Investment and speculation

The line separating investment and speculation, which is never bright and clear, becomes blurred still further when most market participants have recently enjoyed triumphs. Nothing sedates rationality like large doses of effortless money. After a heady experience of that kind, normally sensible people drift into behavior akin of that Cinderella at the ball. They know that overstaying the festivities – that is, continuing to speculate in companies that have gigantic valuations relative to the cash they are likely to generate in the future – will eventually bring on pumpkins and mice. But they nevertheless hate to miss a single minute of what is one helluva party. Therefore, the giddy participants all plan to leave just before midnight.

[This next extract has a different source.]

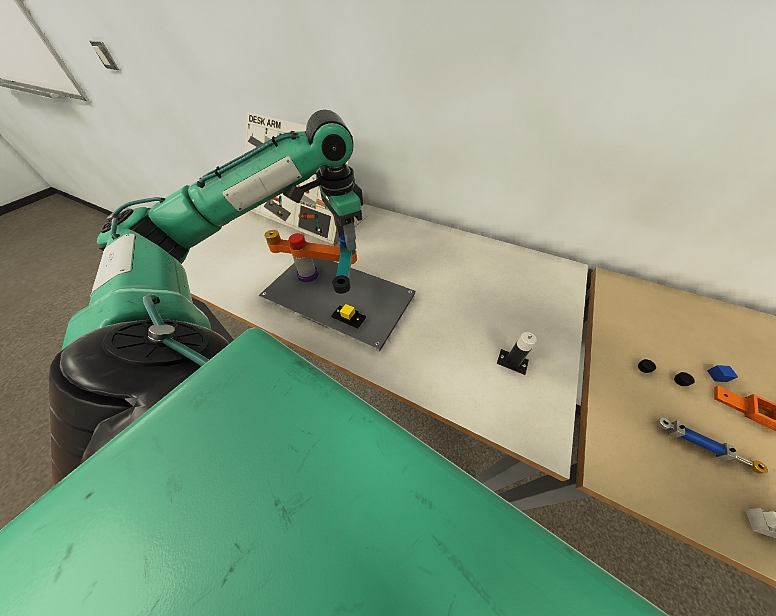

There’s a problem, though : they are dancing in a room in which the clocks have no hands.

Pessimism

The most common cause of low prices is pessimism – some times pervasive, some times specific to a company or industry. We want to do business in such an environment, not because we like pessimism but because we like the prices it produces. It’s optimism that is the enemy of the rational buyer.

Macroeconomics factors

If we find a company we like, the level of the market will not really impact our decisions. We will decide company by company. We spend essentially no time thinking about macroeconomics factors. In other words, if somebody handed us a prediction by the most revered intellectual on the subject, with figures for unemployment or interest rates or whatever it might be for the next two years, we would not pay any attention to it. We simply try to focus on business that we think we understand and where we like the price and management. If we see anything that relates to what’s going to happen in congress, we don’t even read it. We just don’t think it’s helpful to have a view on these matters.

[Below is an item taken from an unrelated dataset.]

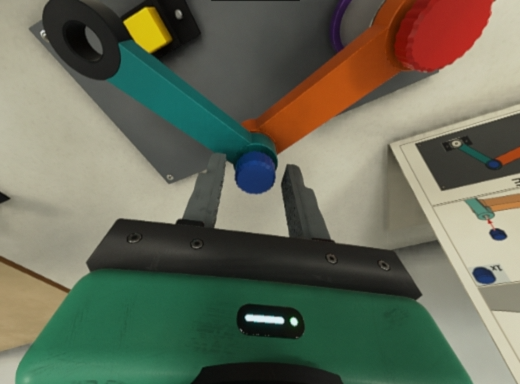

Short-term market forecasts

We have long felt that the only value of stock forecasters is to make fortune-tellers look good. Even now, Charlie (Munger) and I continue to believe that short-term market forecasts are poison and should be kept locked up in a safe place, away from children and also from grown-up who behave in the market like children.

Price action

For some reason, people take their cues from price action rather than from values. What doesn’t work is when you start doing things that you don’t understand or because they worked last week for somebody else. The dumbest reason in the world to buy a stock is because it’s going up.